In late January, I was in Rio de Janeiro. Walking along the New York-style streets of the Leblon neighborhood (condo towers, boutiques, heavily booked restaurants, wine stores), a few blocks from the vast beach full of “fute” volleyball players (no hands), sun-worshipping families, and serious exercisers (runners, bikers, walkers, and bodybuilders of all shapes and ages and skin colors), I was looking for my favorite bookstore (a spacious one-floor shop with beautiful real books, CDs, and a coffee shop) when I noticed a billboard on a news kiosk:

ann arbor curso de idiomas

A language school named for Ann Arbor with an address and phone number in Rio!

At lunch with a Leblon resident who had learned some advanced executive skills at the Ross School of Business and a New Yorker from New Orleans who lives half the year in Brazil, I mentioned the billboard. They said the school was only a few blocks away and gave me directions.

Afterward, I walked to Ann Arbor: Avenida General San Martin, 1.226.

Ringing the buzzer, I asked for a person who speaks English. Patricia introduced herself and asked how she could help. I said:

“I’m from Ann Arbor.”

So she told me the story. About forty years ago, Neiton Machada de Oliveira, a young man from a lower-middle-class Rio family, became such a brilliant student that he earned a scholarship to study abroad. After some research, he selected the University of Michigan, where he earned a PhD in linguistics. He returned to Rio to direct a prominent language school.
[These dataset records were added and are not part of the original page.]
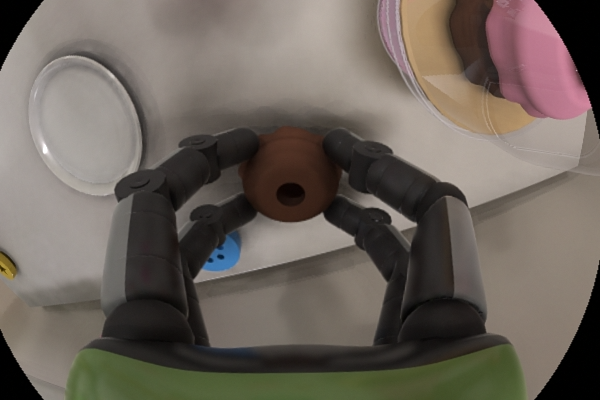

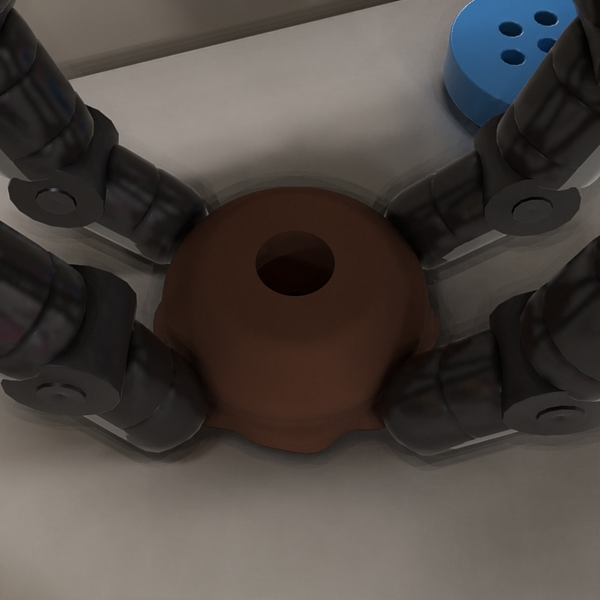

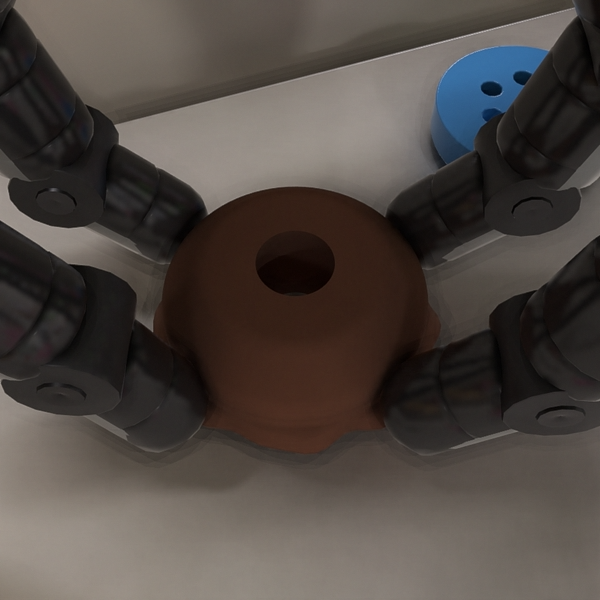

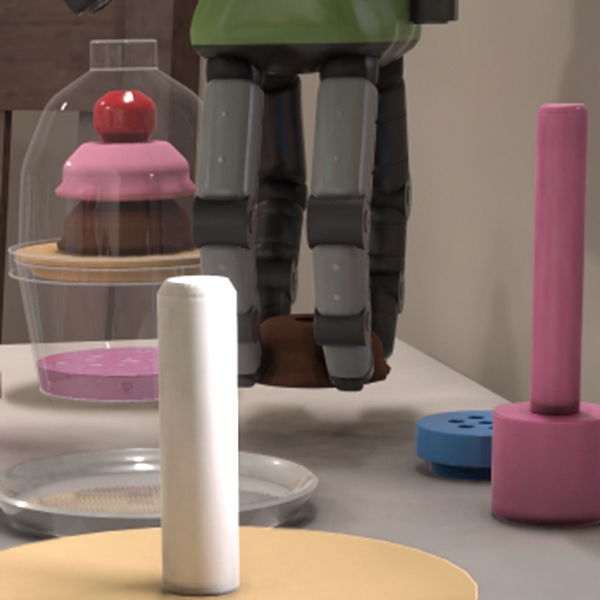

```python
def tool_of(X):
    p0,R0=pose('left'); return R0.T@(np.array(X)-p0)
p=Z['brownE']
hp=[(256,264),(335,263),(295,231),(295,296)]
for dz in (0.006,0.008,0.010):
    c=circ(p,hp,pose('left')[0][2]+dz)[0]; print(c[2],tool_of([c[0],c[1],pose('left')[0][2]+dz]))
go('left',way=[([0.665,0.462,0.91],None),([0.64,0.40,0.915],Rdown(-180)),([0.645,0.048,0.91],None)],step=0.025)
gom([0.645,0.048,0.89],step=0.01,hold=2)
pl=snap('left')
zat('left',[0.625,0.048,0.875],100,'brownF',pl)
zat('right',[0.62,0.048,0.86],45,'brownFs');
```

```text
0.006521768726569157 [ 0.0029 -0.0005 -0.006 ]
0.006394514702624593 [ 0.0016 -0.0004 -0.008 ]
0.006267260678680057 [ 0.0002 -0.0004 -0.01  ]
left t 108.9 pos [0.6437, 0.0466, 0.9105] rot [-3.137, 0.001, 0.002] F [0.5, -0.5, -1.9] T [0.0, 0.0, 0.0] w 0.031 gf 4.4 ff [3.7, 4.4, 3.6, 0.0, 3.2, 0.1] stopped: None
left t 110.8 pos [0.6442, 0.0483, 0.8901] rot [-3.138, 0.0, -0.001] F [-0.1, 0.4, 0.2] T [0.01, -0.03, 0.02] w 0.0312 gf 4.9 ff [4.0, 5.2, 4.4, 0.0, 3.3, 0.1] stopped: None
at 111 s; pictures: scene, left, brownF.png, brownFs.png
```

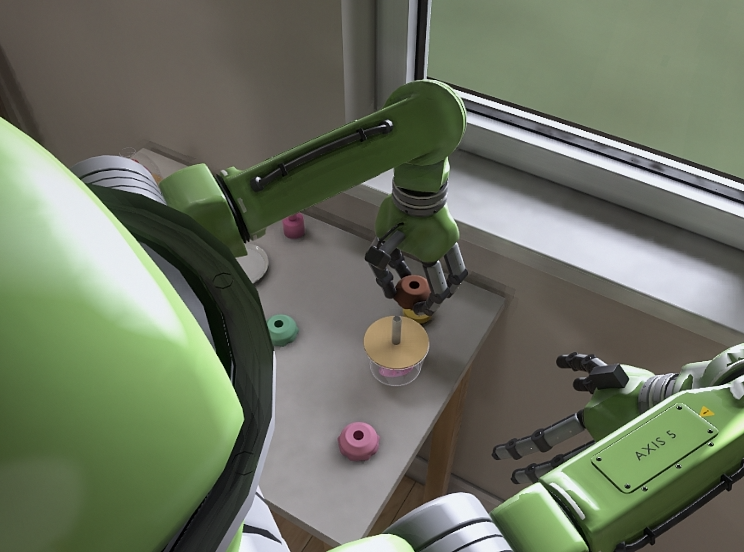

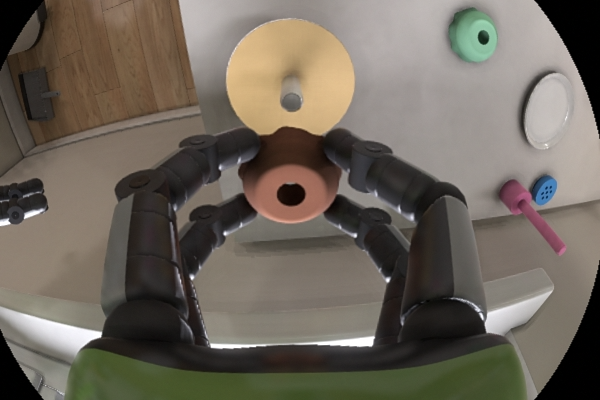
He missed Ann Arbor and his friends and colleagues there. He missed the seasons, even the football season. He insisted that he must return. When his friends realized that his longing for Michigan was sincere, they promised that if Neiton would agree to stay they would help him create Ann Arbor in Rio: a language school of his own, named for his favorite city in the world.

Neiton Machada de Oliveira died in 1990. Since then, the school has been managed by one of his founding partners. On March 9, Ann Arbor (Brazil) celebrates its thirty-third anniversary of teaching English, Spanish, French, and Italian to Brazilians and Portuguese to foreigners. Its students include adults, teenagers, and even two-year-olds. With partner companies, it offers language courses in other countries: the U.S., the U.K., Australia, Canada, and Spain.
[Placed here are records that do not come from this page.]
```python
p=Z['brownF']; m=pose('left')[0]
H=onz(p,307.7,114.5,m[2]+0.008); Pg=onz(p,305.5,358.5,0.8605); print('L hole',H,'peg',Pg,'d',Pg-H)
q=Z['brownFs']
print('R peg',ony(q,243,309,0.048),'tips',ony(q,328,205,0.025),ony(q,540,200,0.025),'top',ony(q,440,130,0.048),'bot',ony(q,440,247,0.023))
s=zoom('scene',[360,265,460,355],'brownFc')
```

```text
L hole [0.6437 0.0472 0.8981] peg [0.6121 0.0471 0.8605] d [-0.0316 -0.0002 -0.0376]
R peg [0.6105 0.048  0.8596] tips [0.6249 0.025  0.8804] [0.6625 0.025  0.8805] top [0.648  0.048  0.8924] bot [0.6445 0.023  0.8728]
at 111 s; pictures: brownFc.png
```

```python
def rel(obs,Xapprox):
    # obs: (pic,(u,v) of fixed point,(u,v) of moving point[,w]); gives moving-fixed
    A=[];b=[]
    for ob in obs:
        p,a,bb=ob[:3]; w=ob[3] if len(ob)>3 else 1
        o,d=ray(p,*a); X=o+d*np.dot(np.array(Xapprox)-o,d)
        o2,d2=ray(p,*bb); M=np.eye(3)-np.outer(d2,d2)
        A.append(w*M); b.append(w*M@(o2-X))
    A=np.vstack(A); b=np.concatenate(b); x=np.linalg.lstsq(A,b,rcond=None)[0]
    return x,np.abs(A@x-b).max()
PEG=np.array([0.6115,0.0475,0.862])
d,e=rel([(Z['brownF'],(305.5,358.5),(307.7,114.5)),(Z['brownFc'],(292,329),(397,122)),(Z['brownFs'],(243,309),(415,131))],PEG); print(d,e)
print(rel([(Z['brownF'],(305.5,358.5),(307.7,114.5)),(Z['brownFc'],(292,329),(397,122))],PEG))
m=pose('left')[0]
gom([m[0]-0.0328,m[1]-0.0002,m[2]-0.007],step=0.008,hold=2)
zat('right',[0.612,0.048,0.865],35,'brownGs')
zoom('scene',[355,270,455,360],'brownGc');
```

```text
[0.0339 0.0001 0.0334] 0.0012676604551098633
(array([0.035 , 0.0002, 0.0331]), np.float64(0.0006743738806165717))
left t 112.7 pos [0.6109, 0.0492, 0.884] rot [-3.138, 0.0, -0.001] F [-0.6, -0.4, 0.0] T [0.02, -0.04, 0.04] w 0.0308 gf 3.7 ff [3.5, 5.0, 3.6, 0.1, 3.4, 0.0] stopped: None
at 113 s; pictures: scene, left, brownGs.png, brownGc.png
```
It’s a successful and well-respected school. Its fifty teachers and administrators know how to help about 700 students to enjoy learning strange things. For example: the confusing sonic difference between “steak” and “meat.”
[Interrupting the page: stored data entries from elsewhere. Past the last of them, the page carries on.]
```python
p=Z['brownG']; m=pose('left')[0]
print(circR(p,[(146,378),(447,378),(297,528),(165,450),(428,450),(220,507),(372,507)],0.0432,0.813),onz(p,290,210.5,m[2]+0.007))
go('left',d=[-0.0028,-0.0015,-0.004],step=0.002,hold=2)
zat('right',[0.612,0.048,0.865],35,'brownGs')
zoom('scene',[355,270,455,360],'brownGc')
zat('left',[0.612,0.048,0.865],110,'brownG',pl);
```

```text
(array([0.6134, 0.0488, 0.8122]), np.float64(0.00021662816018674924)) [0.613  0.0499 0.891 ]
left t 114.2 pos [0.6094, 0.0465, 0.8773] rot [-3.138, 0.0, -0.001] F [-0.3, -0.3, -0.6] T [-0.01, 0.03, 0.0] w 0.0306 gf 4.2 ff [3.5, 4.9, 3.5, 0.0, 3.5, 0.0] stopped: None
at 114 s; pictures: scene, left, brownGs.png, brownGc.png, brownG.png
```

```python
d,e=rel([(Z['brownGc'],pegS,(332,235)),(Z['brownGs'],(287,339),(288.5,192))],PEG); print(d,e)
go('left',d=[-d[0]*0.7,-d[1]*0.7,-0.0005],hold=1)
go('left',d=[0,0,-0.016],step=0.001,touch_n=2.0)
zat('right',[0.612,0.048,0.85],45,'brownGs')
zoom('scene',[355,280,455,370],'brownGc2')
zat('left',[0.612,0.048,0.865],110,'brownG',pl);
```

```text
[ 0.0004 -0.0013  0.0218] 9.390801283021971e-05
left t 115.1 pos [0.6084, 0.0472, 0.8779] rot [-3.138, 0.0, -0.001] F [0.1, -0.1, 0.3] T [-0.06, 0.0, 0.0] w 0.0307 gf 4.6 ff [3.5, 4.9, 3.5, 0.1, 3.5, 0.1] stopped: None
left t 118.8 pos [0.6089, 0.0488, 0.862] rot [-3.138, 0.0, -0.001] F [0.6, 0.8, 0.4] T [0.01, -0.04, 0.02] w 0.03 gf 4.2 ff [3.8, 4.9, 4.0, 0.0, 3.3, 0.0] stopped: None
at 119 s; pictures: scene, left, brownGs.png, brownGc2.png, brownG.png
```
Another friend, who lives one block east on Avenida General San Martin, told me she sent her son and daughter to Ann Arbor (Brazil) to learn English. They loved their time there, and they remember it warmly. Her son is now a junior executive in a multinational energy company. His English is often necessary for meetings in Europe or the Middle East. Her daughter is a research assistant at Harvard.

Some of the school’s messages could be adopted verbatim by Ann Arbor, Michigan:

Prepare to conquer the world!

Ann Arbor–much more than a language.

Ann Arbor offers excellent teaching and the joy of discovering a new cultural universe.

The only disappointing thing about Ann Arbor, Brazil, is a complete absence of Go Blue! signs or buttons or T-shirts. But the school’s website includes a thought about another Michigan icon:

The famous Nichols Arboretum, a “living museum,” located on the university campus, preserves the founding spirit of the city, whose name is inspired by its indigenous oak forests.

The website is Brazil’s version of AnnArbor.com — in Portuguese: annarbor.com.br.